If you’re a consumer who enjoys connecting as much of your technology as possible to your smartphone, this is great news because “Yay, a new frontier in convenience for home safety devices!” And if you’re a hacker with mischievous or outright malicious intent, this is great news because “Yay, a new frontier of wifi-connected home safety devices I can hack!”
In 2011, Nest released its successful Nest Thermostat, which has been credited with increasing energy efficiency by adjusting itself to its owners’ specific energy needs.
The forthcoming smoke alarm, called Nest Protect, is intended to solve a more serious problem with conventional smoke alarms, according to Nest co-founder Matt Rogers: due to smoke alarms’ tendency to do things like go off while people are cooking, or wake people up with annoying high-pitched chirp noises after the batteries run low in the middle of the night, people tend to disconnect their alarms or remove the batteries, so if there’s an actual fire the smoke alarm stays silent and the end result is who-knows how many preventable fire deaths each year. (If you’re wont to humblebrag, now would be a good time to frown, look confused and then say “Smoke alarms going off while cooking? For all the many meals I’ve made, I’ve never heard of such a thing.”)

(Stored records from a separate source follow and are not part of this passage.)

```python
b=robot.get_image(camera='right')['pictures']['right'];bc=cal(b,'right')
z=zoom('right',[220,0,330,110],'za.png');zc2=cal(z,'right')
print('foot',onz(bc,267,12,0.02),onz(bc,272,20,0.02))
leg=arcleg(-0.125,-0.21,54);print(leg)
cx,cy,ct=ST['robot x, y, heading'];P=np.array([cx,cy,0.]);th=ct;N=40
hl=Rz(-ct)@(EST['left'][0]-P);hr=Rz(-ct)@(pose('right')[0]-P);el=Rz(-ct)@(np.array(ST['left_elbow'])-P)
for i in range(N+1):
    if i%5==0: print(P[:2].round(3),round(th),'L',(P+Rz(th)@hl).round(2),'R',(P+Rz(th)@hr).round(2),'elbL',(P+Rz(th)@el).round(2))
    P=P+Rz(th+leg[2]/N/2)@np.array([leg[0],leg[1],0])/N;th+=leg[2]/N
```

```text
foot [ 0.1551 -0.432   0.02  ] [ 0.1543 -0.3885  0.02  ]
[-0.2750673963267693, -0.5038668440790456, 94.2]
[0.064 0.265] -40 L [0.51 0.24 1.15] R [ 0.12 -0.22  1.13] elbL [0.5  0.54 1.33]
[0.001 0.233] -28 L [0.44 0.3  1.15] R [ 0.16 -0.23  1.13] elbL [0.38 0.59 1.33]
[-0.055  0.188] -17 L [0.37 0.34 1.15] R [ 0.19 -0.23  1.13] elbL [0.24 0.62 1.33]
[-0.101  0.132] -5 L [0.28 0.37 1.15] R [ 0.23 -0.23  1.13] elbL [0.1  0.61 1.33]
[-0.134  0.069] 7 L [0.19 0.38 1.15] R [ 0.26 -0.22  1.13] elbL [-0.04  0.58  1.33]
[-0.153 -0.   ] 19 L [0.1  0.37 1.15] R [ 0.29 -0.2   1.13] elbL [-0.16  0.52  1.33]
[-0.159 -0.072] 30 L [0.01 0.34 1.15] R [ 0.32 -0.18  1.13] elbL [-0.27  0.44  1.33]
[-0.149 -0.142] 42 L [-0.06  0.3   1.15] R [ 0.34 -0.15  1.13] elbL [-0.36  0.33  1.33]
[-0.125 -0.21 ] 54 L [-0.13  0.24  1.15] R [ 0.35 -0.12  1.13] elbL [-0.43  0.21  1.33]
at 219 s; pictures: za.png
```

Like the Nest thermostat, Nest Protect can be monitored by a smartphone app, which will send alerts to your phone in the event that your battery runs low or the alarm goes off; in the latter case, it’ll also give you a button you can press to call 911.
Be careful
For anyone who decides to get a wifi-connected thermostat or smoke alarm, we offer the same warning we give to anyone with a wifi-controlled baby monitor, pacemaker, automobile or anything else connected to wifi: make sure your connection is well-guarded against hackers.
To offer just one cautionary tale, last August a Texas family reported that an anonymous somebody managed to hack into their home baby-monitoring system to watch and heckle their deaf daughter. Hackers breaking into your home smoke alarm might find fewer opportunities to outright spy on your family, but that’s the only good thing to be said about the scenario.